ビタミンDと日光浴の話

東です。

 

 

 

 

 

 

 

 

                       
アトピー性皮膚炎の方が気にしたいビタミンにビタミンDがあります。
このビタミンDは、主に日光を受け体内で作られますが、一定の量が作られるのに必要な日光を浴びる時間に、地域差が大きいことをご存じでしょうか?
              
              
●体内で必要とするビタミンD生成に要する日照時間の推定
~札幌の冬季にはつくばの3倍以上の日光浴が必要~
http://www.nies.go.jp/whatsnew/2013/20130830/20130830.html
              
国立環境研究所と東京家政大学の研究チームは、このほど健康な生活を送るのに必要不可欠な成人の1日のビタミンD摂取量の指標とされる、5.5μgすべてを体内で生成するとした場合に必要な日光浴の時間を、日本の3地点である札幌、つくば、那覇について、季節や時刻を考慮した数値計算を用いて求めました。

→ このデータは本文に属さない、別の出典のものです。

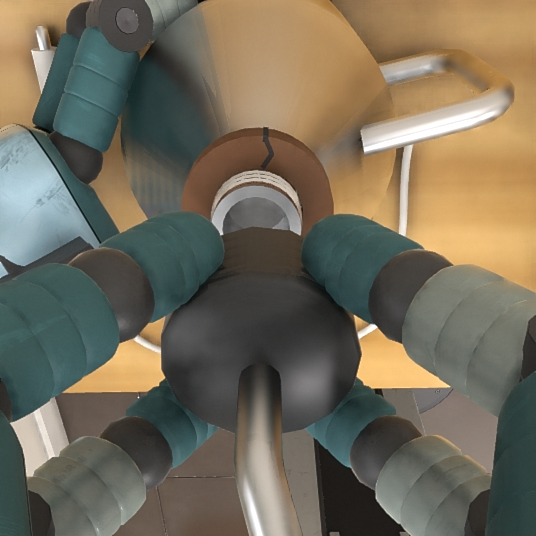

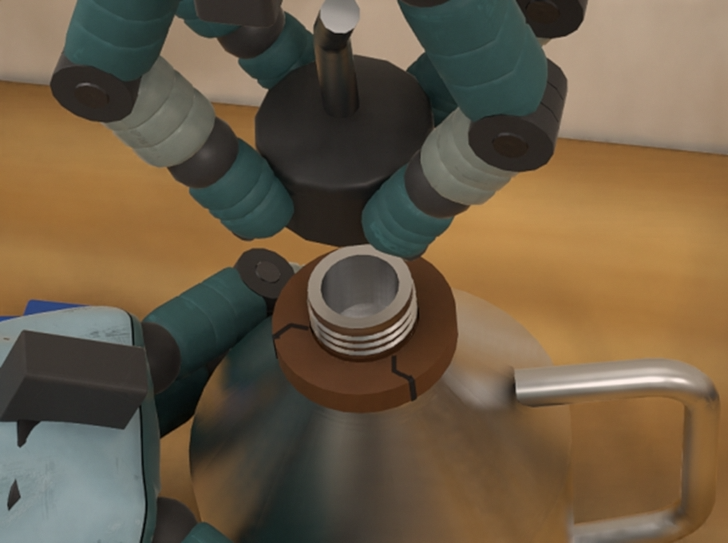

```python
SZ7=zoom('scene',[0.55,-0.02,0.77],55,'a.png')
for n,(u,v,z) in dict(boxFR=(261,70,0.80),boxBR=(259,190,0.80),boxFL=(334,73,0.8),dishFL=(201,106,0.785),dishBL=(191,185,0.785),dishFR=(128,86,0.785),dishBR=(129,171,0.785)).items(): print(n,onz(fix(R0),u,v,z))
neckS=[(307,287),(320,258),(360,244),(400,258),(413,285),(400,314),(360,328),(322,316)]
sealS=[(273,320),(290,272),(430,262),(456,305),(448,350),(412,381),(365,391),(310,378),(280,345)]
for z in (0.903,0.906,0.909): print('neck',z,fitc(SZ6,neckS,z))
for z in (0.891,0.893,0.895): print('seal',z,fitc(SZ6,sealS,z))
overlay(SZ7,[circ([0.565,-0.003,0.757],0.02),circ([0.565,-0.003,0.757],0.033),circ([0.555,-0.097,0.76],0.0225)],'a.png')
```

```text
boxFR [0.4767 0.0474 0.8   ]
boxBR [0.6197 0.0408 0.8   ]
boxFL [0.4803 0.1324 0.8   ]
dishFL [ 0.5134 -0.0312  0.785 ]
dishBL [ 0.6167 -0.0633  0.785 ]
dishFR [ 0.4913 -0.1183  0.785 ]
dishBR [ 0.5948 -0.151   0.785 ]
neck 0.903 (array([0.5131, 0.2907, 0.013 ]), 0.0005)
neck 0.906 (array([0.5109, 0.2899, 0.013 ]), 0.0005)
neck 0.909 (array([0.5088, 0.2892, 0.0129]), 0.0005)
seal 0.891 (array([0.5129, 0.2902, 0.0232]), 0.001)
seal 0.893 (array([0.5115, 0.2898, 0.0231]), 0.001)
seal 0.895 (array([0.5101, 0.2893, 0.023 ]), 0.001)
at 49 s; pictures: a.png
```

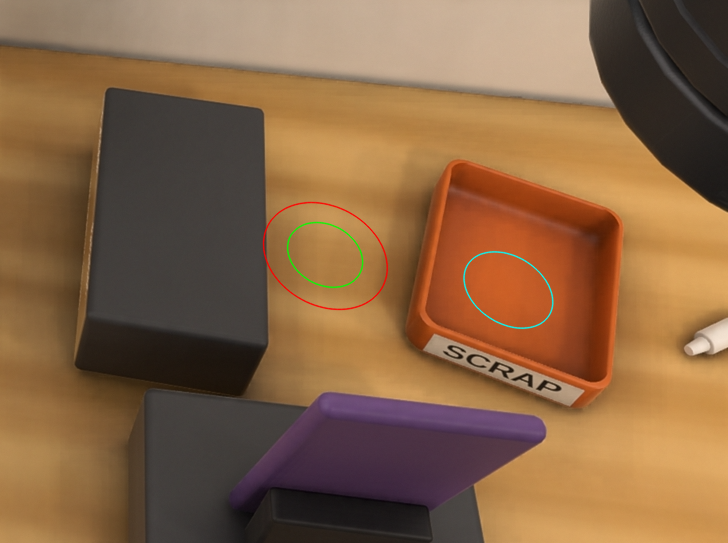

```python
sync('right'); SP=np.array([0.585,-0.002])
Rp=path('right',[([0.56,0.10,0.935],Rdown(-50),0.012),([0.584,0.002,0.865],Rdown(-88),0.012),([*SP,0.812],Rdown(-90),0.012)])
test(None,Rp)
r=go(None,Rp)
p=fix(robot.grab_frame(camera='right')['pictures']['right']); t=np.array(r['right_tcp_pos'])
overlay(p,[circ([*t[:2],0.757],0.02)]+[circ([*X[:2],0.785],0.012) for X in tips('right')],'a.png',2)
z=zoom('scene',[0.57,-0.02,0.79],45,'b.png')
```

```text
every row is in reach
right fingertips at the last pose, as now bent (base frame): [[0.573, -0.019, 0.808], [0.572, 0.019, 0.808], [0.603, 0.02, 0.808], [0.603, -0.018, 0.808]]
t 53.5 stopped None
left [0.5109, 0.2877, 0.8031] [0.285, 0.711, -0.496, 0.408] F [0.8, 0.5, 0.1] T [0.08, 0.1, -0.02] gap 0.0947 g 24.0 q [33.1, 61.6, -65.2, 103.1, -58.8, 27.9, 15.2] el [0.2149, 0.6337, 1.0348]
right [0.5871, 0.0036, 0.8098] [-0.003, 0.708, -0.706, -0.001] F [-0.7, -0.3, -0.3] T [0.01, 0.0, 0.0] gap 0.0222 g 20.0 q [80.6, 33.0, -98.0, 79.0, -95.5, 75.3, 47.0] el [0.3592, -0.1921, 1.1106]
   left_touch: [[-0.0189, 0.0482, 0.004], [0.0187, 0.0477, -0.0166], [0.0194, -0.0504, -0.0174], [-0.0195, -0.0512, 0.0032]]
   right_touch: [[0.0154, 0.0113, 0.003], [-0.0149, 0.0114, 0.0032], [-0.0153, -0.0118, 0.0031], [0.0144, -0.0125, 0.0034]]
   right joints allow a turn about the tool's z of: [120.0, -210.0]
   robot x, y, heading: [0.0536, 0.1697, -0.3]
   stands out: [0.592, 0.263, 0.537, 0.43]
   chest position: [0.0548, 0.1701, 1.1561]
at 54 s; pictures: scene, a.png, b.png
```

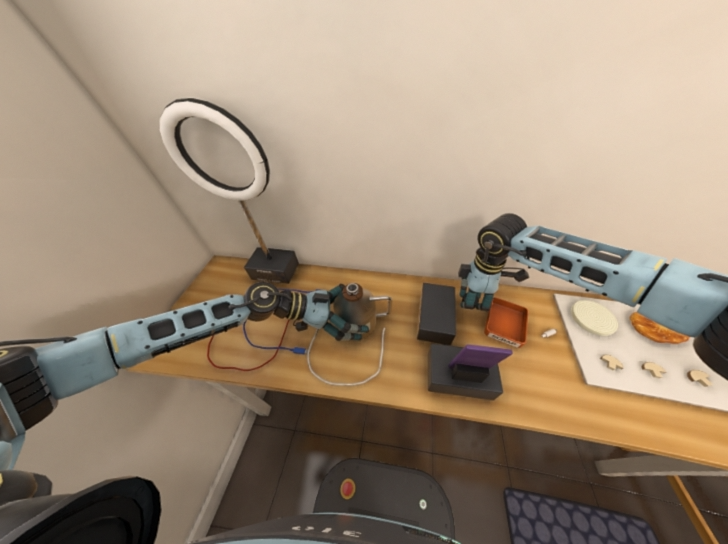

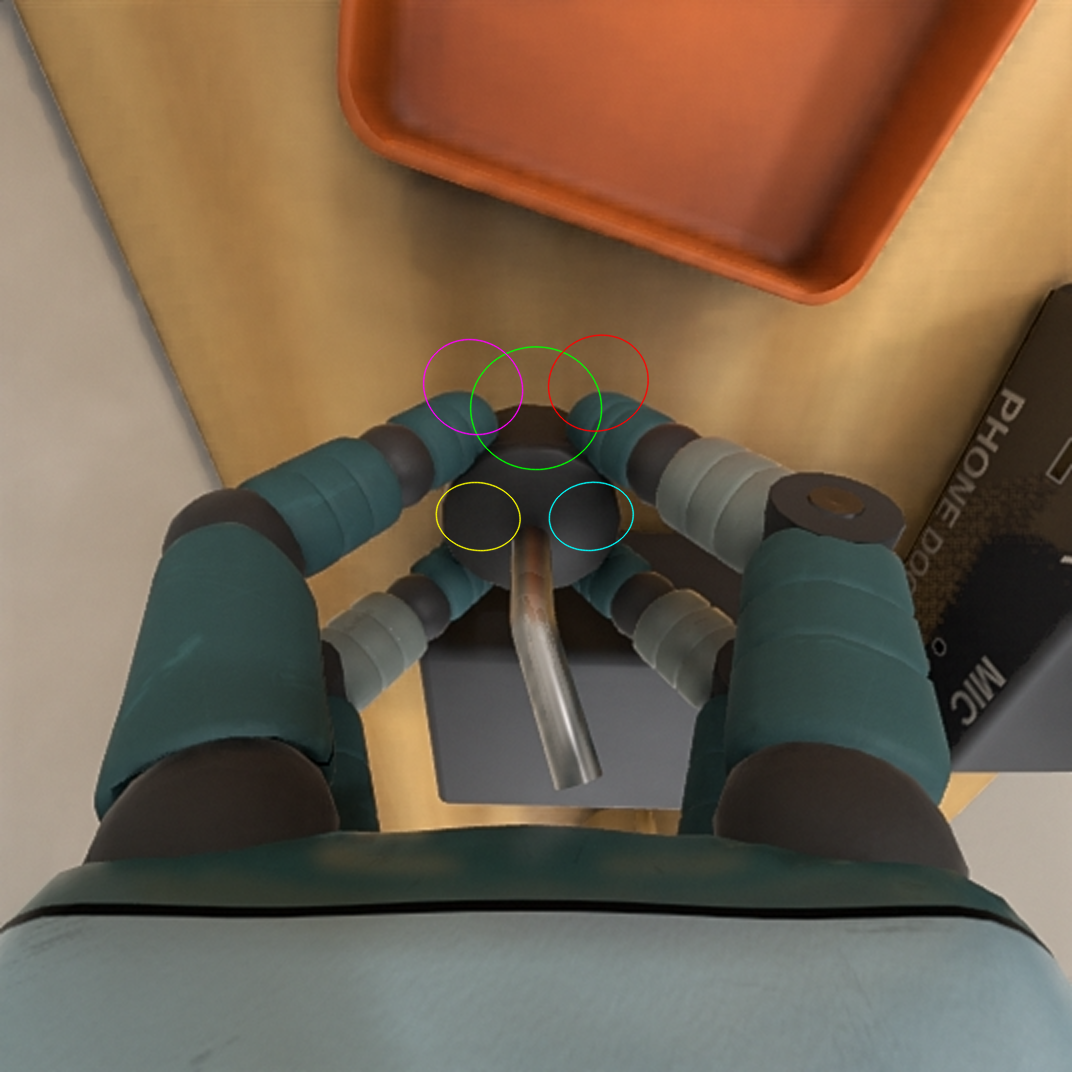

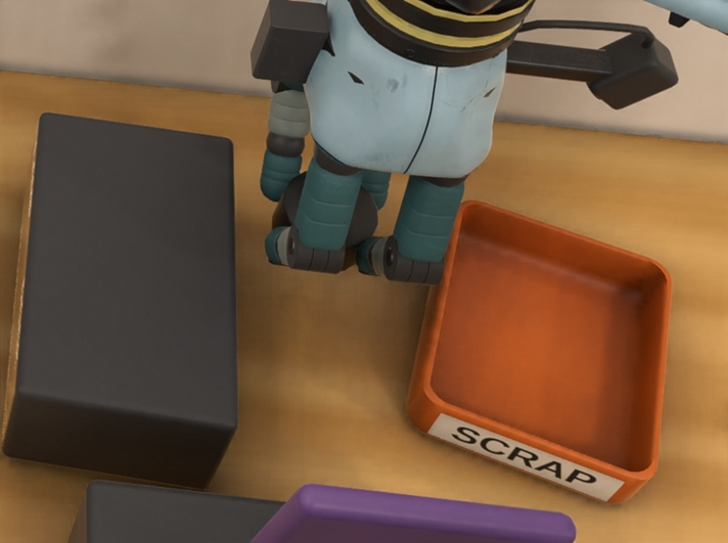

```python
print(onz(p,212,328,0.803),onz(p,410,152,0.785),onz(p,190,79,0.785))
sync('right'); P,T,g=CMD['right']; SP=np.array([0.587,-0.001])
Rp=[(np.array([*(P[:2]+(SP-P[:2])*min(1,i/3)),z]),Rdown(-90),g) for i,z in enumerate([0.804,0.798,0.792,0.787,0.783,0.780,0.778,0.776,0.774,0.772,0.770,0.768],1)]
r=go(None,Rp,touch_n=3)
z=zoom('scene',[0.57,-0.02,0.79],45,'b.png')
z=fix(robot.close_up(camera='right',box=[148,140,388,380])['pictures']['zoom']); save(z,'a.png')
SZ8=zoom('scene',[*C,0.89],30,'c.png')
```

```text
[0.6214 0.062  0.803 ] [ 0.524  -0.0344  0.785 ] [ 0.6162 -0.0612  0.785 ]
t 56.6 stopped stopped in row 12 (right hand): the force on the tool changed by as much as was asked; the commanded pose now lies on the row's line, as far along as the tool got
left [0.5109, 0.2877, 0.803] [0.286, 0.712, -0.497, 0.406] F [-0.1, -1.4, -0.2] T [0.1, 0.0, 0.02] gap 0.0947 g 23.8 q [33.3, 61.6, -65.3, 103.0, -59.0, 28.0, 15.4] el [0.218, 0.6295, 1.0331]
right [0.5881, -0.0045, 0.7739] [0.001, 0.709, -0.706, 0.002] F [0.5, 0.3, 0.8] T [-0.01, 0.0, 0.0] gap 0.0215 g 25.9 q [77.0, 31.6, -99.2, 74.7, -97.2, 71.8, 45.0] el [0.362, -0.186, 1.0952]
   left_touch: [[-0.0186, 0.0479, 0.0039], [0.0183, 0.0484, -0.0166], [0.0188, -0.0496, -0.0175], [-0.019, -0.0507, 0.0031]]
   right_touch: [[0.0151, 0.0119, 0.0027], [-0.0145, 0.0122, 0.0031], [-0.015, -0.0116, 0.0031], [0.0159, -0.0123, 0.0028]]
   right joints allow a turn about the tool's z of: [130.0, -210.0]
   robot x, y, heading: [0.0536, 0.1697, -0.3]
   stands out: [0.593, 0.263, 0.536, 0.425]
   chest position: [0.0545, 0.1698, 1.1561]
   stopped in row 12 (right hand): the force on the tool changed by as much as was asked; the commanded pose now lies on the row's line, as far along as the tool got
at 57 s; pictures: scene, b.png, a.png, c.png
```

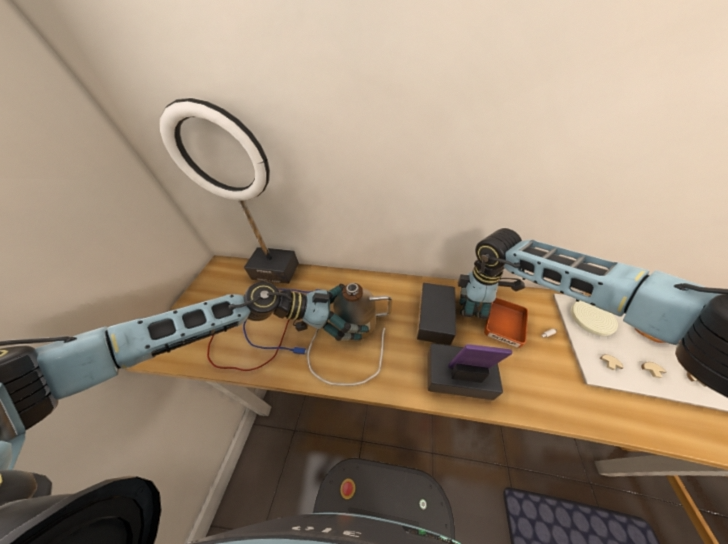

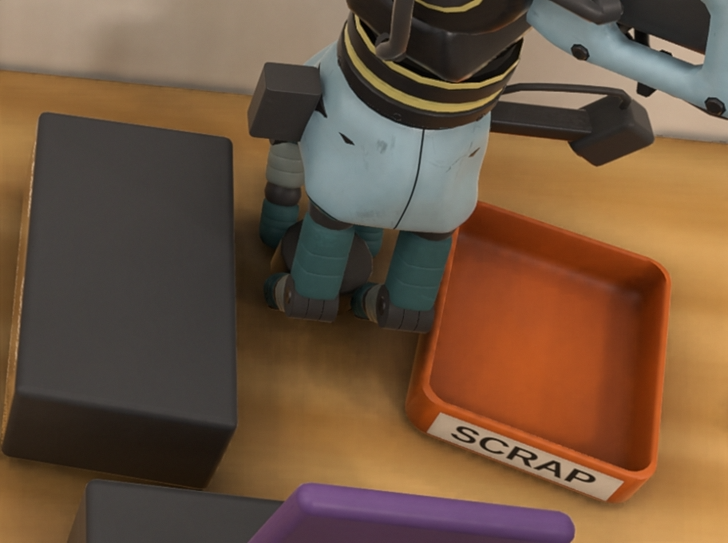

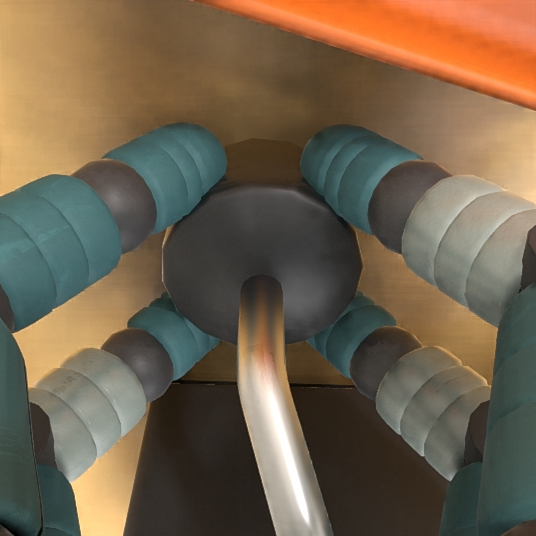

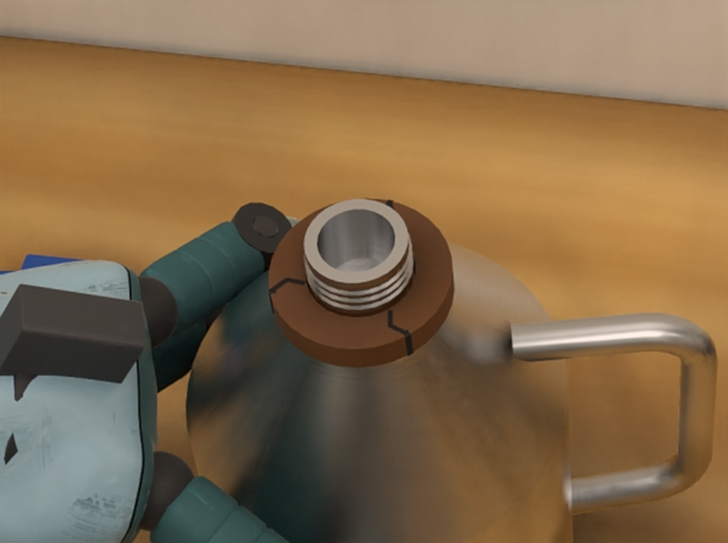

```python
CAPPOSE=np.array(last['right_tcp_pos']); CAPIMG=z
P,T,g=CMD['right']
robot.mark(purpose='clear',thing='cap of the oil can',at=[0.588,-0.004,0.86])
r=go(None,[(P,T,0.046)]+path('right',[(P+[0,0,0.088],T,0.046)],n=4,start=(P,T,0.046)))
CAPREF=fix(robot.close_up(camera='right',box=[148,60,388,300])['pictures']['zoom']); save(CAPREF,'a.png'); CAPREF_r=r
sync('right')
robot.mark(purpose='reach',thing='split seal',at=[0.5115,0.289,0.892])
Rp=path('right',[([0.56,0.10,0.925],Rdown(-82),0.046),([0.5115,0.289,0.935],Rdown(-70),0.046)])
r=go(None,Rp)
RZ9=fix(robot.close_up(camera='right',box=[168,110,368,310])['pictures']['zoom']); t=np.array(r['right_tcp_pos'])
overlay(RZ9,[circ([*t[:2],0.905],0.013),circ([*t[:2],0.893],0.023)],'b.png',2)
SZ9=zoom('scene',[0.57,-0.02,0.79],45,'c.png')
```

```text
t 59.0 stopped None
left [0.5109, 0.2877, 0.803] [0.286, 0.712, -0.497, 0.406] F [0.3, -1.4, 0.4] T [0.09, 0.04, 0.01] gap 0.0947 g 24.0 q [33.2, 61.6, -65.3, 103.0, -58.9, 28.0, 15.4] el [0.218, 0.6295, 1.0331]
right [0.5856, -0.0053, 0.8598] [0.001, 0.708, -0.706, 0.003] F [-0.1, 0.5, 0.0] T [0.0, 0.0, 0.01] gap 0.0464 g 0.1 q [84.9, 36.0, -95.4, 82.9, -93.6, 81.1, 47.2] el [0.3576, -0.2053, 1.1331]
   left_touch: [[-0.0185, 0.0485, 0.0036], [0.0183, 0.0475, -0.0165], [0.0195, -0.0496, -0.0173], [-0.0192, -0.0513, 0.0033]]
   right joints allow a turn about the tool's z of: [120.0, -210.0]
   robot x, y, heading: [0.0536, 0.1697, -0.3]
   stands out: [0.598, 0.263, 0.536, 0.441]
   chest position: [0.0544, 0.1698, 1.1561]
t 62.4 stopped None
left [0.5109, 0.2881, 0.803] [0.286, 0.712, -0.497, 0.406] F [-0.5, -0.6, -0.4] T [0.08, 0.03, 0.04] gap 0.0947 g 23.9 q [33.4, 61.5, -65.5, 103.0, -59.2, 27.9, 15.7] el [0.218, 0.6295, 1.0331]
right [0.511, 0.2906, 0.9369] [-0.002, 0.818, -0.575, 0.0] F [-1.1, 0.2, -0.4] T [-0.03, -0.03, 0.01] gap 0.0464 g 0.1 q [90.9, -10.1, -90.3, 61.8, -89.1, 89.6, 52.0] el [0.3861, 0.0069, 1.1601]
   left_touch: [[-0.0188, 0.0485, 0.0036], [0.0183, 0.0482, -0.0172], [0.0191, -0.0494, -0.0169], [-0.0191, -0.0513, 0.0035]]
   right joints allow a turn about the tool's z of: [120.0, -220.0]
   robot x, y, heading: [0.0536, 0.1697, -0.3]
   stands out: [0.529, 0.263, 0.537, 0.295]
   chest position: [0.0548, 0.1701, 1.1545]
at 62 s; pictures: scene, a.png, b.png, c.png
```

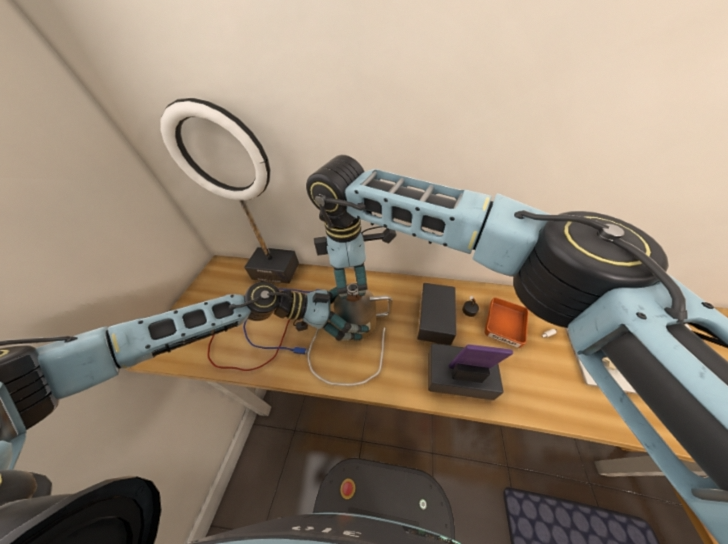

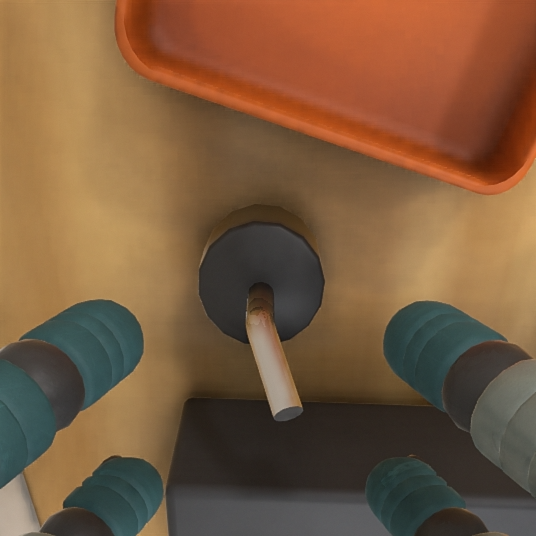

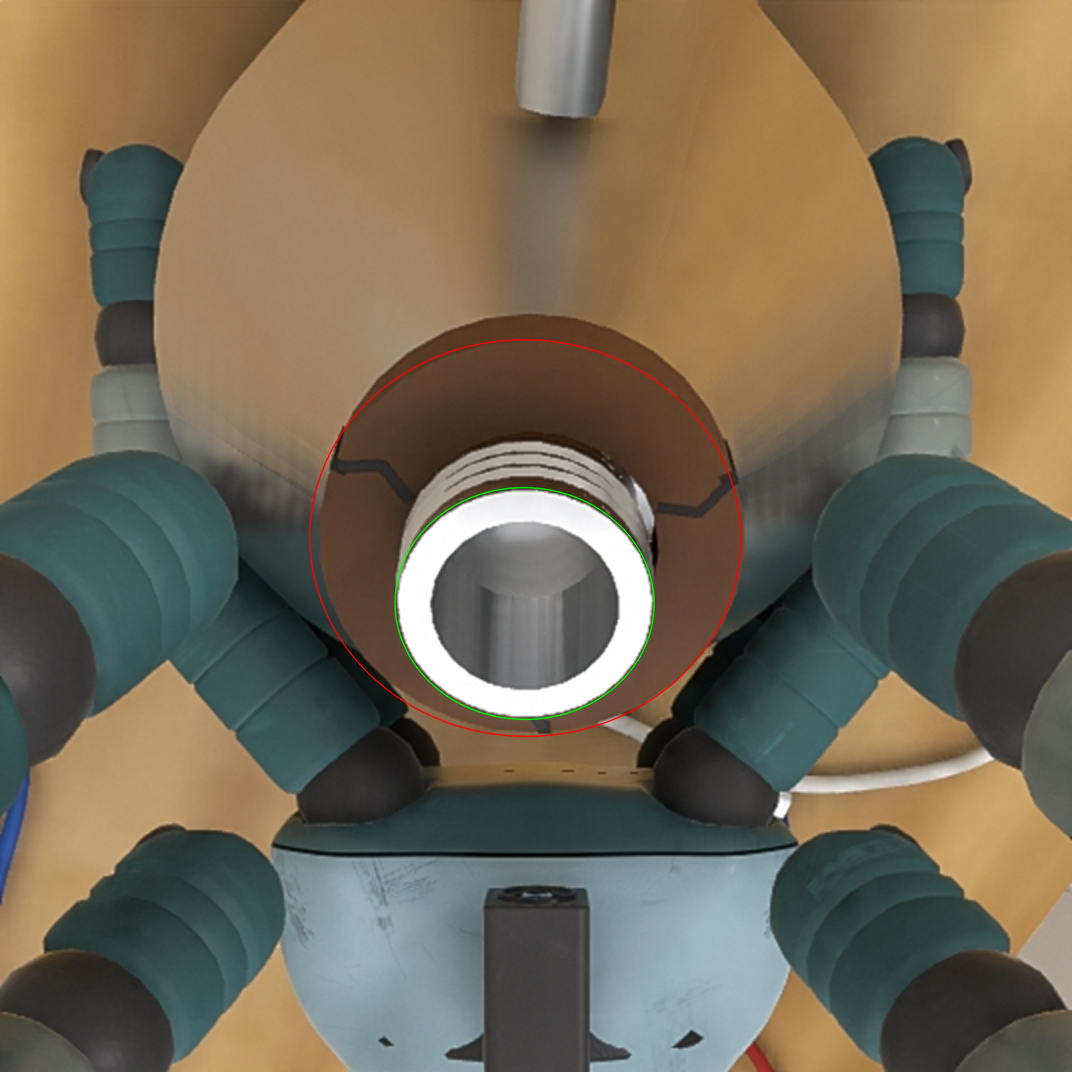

その結果、両手・顔を晴天日の太陽光に露出したと仮定した場合、紫外線の弱い冬の12月の正午では、那覇で8分、つくばでは22分の日光浴で必要量のビタミンDを生成することができるものの、緯度の高い札幌では、つくばの3倍以上の76分日光浴をしないと必要量のビタミンDを生成しないことが判りました。紫外線を浴びすぎるとシミやしわ、皮膚がんの原因となることから、最近極度に紫外線を忌諱する風潮も一部で見受けられますが、冬季の北日本などでは食物からのビタミンD摂取に加え、積極的な日光浴が推奨されることが今回の研究で明らかとなりました。
なお、本研究結果は、8月30日発行の日本ビタミン学会の機関誌「Journal of Nutritional Science and Vitaminology」に掲載されます。
                 
(以下、省略)
                      
記事は、論文となっていますが、全文は長いため、詳しくご覧になりたい方は、引用元のホームページでご覧ください。
記事にあるように、お住まいの地域の緯度により、一定のビタミンD生成に必要な「日光浴」の時間に違いがあることが分かります。
ビタミンDは、一般的に骨の健康維持に必要な栄養素として知られていますが、同時に免疫機能にも関わることが分かっています。
そのため、アレルギー的な要因を抱えるアトピー性皮膚炎の方の場合、ビタミンDが不足していることが、免疫機能に対してマイナス要因となることで症状の悪化要因となることがある、という研究報告もあるようですので、こうしたビタミンDが不足しないような注意も必要かもしれません。
サプリメントなどで補給することも可能ですが、可能な範囲で「自分の体で生成」するような生活を心がけることは大切でしょう。
なお、記事中にもあるように、紫外線はビタミンD生成には必要ですが、お肌に対するダメージを与えるといったマイナス点もありますから、「適度な量」には注意が必要でしょう。

                                  
おまけ★★★★大田のつぶやき

ビタミンDが不足していると思われる方に、ビタミンDのサプリメントや日光浴をお勧めして、症状が改善した例は、過去にもあります。
ただ、ビタミンD自体は過剰摂取も良くありませんから、また体内で生成されるビタミンDとサプリメントのビタミンDは、その組成が完全に一致しているわけではなく、可能な範囲で自らの体で生成されるビタミンDの量を「高める」工夫を行うことを基本とした方がよいかもしれません。